If you go back to 2007, when the iPhone was in its infancy and Facebook had only been around for a couple of years, the oil companies ranked among the most valuable in the world. ExxonMobil was the most valuable firm in the world and Chevron was near the top. Formula One cars were spectacularly noisy and the world was far less worried about things such as an energy transition, which means that the fuel produced by these companies was finding its way into cars with larger engines. It was a good time to be a petrolhead (and to own an oilfield), if nothing else.

Fast-forward to today, and oil companies have now made an effort to rebrand themselves as energy companies. The “about us” section of the Saudi Aramco website describes a focus on “energy security for a more sustainable world” — and quickly moves on to the energy transition and a net-zero economy. This industry has changed dramatically over the past two decades, even though the way people get around hasn’t changed nearly as fast as many predicted.
Oil helps things move from A to B. When there’s less demand at B, there’s less need to move things from A
The ESG consultants may have made plenty of money helping these companies change their public image, but one thing has remained the same: oil demand is directly linked to the level of global economic activity. Oil helps things move from A to B. When there’s less demand at B, there’s less of a need to move things from A. Though the Opec cartel does its best to manage supply to boost prices when demand is weaker, there’s only so much it can do. The oil value chain includes vast fixed assets, and you can’t get a return on investment if you aren’t willing to produce the stuff — even at depressed prices.

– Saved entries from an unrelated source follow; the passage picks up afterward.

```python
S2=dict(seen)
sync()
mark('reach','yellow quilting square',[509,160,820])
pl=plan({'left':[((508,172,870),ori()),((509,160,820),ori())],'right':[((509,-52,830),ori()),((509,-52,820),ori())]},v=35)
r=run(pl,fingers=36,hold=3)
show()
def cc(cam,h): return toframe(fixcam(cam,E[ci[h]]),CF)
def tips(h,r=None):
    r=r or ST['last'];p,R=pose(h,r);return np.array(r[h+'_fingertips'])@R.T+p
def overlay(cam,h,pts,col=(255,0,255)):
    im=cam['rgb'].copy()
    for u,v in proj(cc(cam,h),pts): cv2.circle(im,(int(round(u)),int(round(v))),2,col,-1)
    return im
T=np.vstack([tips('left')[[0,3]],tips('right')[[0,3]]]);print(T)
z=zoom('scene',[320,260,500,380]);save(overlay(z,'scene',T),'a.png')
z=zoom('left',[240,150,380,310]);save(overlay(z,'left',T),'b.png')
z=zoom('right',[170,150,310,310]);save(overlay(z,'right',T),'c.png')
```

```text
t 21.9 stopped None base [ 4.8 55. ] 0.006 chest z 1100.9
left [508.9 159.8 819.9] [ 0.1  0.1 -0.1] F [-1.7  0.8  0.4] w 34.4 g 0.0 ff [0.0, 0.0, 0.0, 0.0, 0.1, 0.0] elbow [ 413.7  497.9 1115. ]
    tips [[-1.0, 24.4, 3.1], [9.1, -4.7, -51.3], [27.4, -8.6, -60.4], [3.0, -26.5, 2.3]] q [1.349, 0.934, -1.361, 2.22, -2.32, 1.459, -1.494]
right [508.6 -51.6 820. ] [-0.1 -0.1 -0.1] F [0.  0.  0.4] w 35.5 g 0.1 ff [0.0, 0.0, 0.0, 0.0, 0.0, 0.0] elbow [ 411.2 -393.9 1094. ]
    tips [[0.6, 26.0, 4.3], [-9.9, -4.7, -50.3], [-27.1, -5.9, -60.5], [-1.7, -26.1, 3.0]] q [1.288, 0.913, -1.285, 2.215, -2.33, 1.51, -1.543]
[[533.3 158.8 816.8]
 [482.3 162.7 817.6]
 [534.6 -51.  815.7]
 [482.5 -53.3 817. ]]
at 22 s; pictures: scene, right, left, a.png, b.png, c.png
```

In dollars, the price of Brent crude is almost exactly what it was 10 years ago. In South Africa, we’ve experienced a different reality in petrol prices, thanks to the rand, but those with steady currencies against the dollar haven’t seen much fuel price inflation. This hasn’t helped oil producers, as their costs certainly haven’t been stagnant over the past decade.
When Saudi Aramco executed its record-breaking IPO in 2019, just 1.5% of the company’s shares were sold to the public. A further sale took place in 2024, raising billions more as Saudi Arabia took steps to fund a budget deficit. It could still raise plenty of money, as the Saudi government holds over 97.6% of the company after the IPO and subsequent offering.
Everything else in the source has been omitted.